Posted by MV's-prerogative-todo-whatever-it wants, a resident of another community
on Jul 21, 2014 at 12:18 pm


It is MV's prerogative to build offices. Build only
high density. It is MV's prerogative to build on the border
with neighboring cities and cause traffic mess. MV needs all
the revenue.

MV will not build schools. MV will not allot more land for schools.
MV residents will demand that Los Altos provide all the library and
school facilities.
Los Altos must look the other way. Los Altos residents
must put up with all this. MV residents are always right.
Los Altos residents pay 110+ library parcel tax every year.
But who cares about the facts?

MV residents don't know how to work with the MV city council
to get the schools and libraries they need.
Los Atos residents need to learn to sympathise.
If Los Altos residets don't know how to be accommodating
to MV, they should sell and leave town :-)


Posted by Huh?, a resident of Old Mountain View
on Jul 21, 2014 at 12:29 pm

"If Los Altos residets don't know how to be accommodating to MV, they should sell and leave town :-)"

What is a "residets"? Perhaps you should take advantage of your exclusive Library to learn the English language. How can we take anything you write seriously?

Very shameful...


Posted by MV's-prerogative-todo-whatever-it wants, a resident of another community
on Jul 21, 2014 at 12:47 pm

Reposting with one spelling error corrected :-)
Thanks!

It is MV's prerogative to build offices. Build only
high density. It is MV's prerogative to build on the border
with neighboring cities and cause traffic mess. MV needs all
the revenue.

MV will not build schools. MV will not allot more land for schools.
MV residents will demand that Los Altos provide all the library and
school facilities.
Los Altos must look the other way. Los Altos residents
must put up with all this. MV residents are always right.
Los Altos residents pay 110+ library parcel tax every year.
But who cares about the facts?

MV residents don't know how to work with the MV city council
to get the schools and libraries they need.
Los Atos residents need to learn to sympathise.
If Los Altos residents don't know how to be accommodating
to MV, they should sell and leave town :-)


Posted by Mvparent, a resident of Shoreline West
on Jul 21, 2014 at 12:53 pm

We would love to check out materials from the main LA library and so would our kids. However, we found out it would cost $400/year!!! The suggestion about buying one card for "Mom" is offensive. Our kids are in high school and shouldn't need to ask us to check out materials on their behalf.

It's Los Altos and they can discriminate against outsiders all they want. It is their right. However, I agree that they should have zero day in how we build in our town.

Don't like increased traffic on San Antonio? Get off your lazy butts and ride a bike or take a bus. Or move to a city that provides jobs, parks and retail, so you wouldn't have to leave it so often to live.
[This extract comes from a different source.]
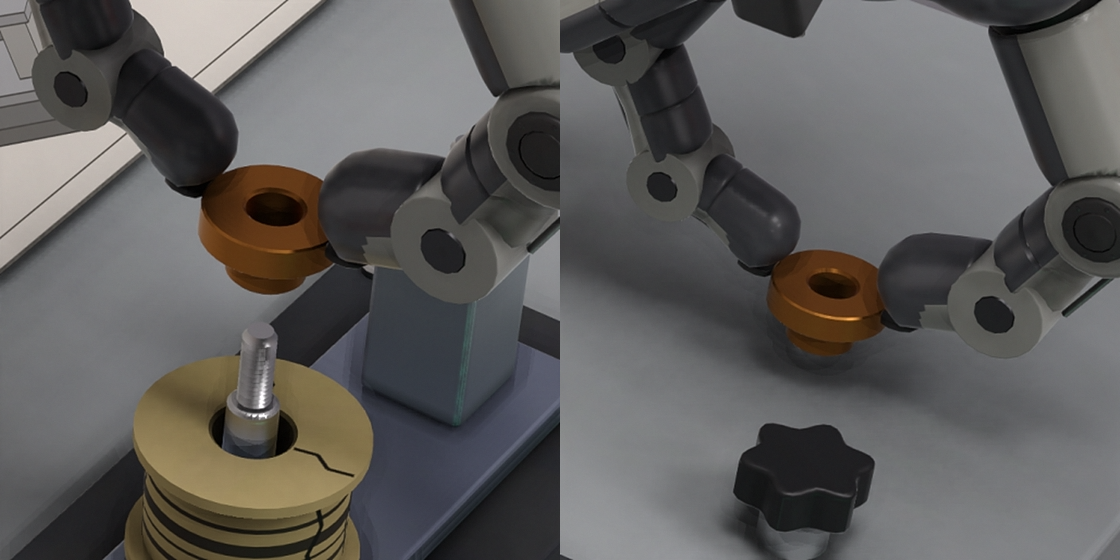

Posted by Tired of my LA neighbors, a resident of another community
on Jul 21, 2014 at 1:34 pm

Fellow Los Altans. Especially those of you with kids in LASD schools.

I am really tired of some of the comments and assumptions. Its time to get a few things straight.

1. The school district was here before Los Altos was incorporated.
2. The NEC area contributes more in taxes than do the LA track homes and other assorted properties. Many of those properties are occupied by older adults that bought their home long ago and are paying very low taxes.
3. Places like the Crossings are high density - and are separate parcels so that each residence pays the parcel tax. That's way more dollars per acre than in Los Altos.
4. You pay paid big bucks for your home but that doesn't mean that you own the schools, the state of California is the property owner.
5. Mountain View shouldn't have to give up tax dollars or housing property just because LASD doesn't want to share property at it's current schools.
6. The LASD Board of Trustees needs to put their big boy and girl pants on and provide a school to the NEC.
7. The new fancy apartments are not the cause of over crowding in LASD schools. In fact BCS is the only over crowded school. LASD has a school attendance boundary problem and a school location problem it doesn't have an over crowding problem.
8. If you are really concerned about the number of kids at each school then encourage LASD to start doing home checks, I suspect that their are quite a few current LASD students that are using fake addresses. Start at Loyola - there is something fishy going on there. Same with Santa Rita.


Posted by County Library Commission, a resident of another community
on Jul 21, 2014 at 1:36 pm

There are only 2 out of 11 members from Los Altos and Los Altos Hills. Here are the members: Web Link


Posted by County Library Commission, a resident of another community
on Jul 21, 2014 at 1:41 pm

Any student in Mountain View Los Altos Union High School District or LASD is exempt from the $80 annual fee for a library card.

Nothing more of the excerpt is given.